La puissante organisation des compagnies leur a permis d’exécuter tous ces travaux, et à cette occasion il n’est pas sans intérêt de signaler une fois de plus les avantages du système qui a prévalu dans la constitution de nos chemins de fer, contrairement à l’opinion qui recommandait de laisser cette grande industrie entre les mains de l’état. L’état, on peut le dire, n’eût pas mieux fait pour mettre à profit le mécanisme des ateliers, et il est douteux qu’il eût maintenu chez les ouvriers l’esprit de discipline et d’ordre, qui, sous la direction des compagnies, a résisté aux excitations de la propagande démagogique. Les compagnies concessionnaires, avec leurs capitaux et leur crédit, sont en mesure de pourvoir aux installations les plus coûteuses que réclame un service public, et, comme elles sont responsables de ce service, elles s’outillent largement de manière à parer en temps normal à toutes les éventualités, ce que l’état, qui ne serait pas lié par un cahier des charges ni soumis à la même responsabilité, ne se croirait point tenu de faire à un égal degré. Quant à la main-d’œuvre, les compagnies ont intérêt à se la procurer dans les meilleures conditions, à la rémunérer convenablement, et à observer dans leurs ateliers, comme dans les diverses branches de leur service, une hiérarchie régulière. Il leur est loisible de pratiquer des combinaisons économiques qui augmentent réellement le salaire et le bien-être des ouvriers. Sous ce rapport, plusieurs compagnies françaises ont obtenu des résultats très remarquables, et elles ont donné l’exemple aux grandes entreprises, que la révolution industrielle, procédant aujourd’hui par la concentration du travail, tend à multiplier. Contenus dans les limites d’un budget fixe qui est préparé et voté un an à l’avance, les ateliers de l’état ne peuvent que très difficilement appliquer ces améliorations qui sont toujours accompagnées de certains risques financiers auxquels les compagnies se résignent plus librement. Enfin les usines de l’état subissent directement le contre-coup des révolutions. La chute d’un gouvernement équivaut pour elles à un changement de patron. Les liens de la hiérarchie se détendent, la discipline s’altère, et le désordre arrive.
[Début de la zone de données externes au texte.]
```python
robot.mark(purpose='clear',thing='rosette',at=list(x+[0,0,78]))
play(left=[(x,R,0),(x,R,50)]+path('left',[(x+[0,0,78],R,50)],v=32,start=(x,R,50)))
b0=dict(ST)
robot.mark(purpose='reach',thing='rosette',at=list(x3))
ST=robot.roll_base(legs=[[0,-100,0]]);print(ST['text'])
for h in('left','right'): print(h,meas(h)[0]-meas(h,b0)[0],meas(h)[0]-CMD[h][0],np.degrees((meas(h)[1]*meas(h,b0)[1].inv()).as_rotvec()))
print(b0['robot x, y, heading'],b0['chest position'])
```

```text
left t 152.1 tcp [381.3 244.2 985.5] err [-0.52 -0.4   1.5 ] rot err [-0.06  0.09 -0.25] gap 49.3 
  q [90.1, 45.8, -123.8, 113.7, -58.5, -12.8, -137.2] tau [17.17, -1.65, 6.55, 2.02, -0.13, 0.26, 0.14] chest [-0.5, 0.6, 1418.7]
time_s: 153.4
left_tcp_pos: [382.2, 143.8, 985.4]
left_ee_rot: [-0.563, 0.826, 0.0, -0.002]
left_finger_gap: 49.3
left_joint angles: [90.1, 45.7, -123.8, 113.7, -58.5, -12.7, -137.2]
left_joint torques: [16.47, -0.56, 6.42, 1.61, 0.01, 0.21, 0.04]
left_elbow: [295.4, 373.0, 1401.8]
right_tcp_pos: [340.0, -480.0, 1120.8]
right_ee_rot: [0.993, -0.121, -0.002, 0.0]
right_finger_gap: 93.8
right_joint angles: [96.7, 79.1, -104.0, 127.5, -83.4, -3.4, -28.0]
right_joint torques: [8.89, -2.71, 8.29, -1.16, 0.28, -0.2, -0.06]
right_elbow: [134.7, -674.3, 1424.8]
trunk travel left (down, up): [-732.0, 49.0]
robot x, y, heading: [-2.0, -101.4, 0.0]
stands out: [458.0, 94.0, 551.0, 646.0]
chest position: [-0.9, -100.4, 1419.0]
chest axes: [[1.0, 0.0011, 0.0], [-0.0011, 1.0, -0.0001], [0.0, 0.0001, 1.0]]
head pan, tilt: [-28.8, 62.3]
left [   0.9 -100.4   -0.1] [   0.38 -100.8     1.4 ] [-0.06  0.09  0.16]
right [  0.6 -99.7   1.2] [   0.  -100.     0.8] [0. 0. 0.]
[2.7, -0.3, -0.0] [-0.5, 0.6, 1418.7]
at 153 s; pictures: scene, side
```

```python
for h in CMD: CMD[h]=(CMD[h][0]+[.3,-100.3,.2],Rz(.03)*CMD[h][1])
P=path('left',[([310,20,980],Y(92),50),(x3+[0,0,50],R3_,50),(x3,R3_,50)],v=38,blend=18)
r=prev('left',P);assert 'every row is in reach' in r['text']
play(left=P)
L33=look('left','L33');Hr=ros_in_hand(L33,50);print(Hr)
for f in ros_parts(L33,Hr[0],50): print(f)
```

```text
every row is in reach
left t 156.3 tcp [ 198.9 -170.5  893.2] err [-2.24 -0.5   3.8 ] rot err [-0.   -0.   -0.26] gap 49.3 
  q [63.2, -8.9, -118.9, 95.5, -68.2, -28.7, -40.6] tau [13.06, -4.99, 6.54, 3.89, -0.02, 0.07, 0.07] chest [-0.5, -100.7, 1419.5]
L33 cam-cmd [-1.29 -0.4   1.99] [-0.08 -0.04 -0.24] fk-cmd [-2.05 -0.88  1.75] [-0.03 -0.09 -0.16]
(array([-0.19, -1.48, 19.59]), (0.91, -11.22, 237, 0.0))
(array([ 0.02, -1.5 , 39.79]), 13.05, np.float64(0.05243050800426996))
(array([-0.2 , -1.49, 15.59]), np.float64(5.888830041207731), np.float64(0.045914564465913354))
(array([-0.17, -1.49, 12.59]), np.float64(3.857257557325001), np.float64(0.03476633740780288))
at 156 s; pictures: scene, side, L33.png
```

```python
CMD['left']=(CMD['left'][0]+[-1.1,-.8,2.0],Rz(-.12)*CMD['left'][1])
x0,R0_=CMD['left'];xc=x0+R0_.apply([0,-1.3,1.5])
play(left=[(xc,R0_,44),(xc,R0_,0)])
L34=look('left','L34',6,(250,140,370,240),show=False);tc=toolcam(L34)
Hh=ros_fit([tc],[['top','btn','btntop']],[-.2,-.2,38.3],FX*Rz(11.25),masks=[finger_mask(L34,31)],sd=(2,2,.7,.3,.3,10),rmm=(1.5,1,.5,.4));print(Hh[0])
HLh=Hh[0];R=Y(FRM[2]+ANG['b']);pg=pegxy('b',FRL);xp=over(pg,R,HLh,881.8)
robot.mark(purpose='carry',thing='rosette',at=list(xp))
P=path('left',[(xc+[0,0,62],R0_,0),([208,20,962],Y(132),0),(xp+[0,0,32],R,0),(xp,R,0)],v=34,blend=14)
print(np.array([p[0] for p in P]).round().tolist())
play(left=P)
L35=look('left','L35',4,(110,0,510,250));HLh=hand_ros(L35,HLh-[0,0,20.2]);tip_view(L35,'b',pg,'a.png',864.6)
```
Les ouvriers des compagnies sont exposés, comme les ouvriers des industries privées, à la contagion des grèves. On les a vus quelquefois et on les verra encore exprimer des plaintes ou des prétentions exagérées, c’est une loi générale, et la nature humaine

  1. La compagnie du Midi a également mis à la disposition de la défense nationale ses ateliers de Bordeaux, qui ont exécuté des travaux considérables, construction du matériel roulant, transformation des fusils, fabrication d’accessoires d’armes, etc.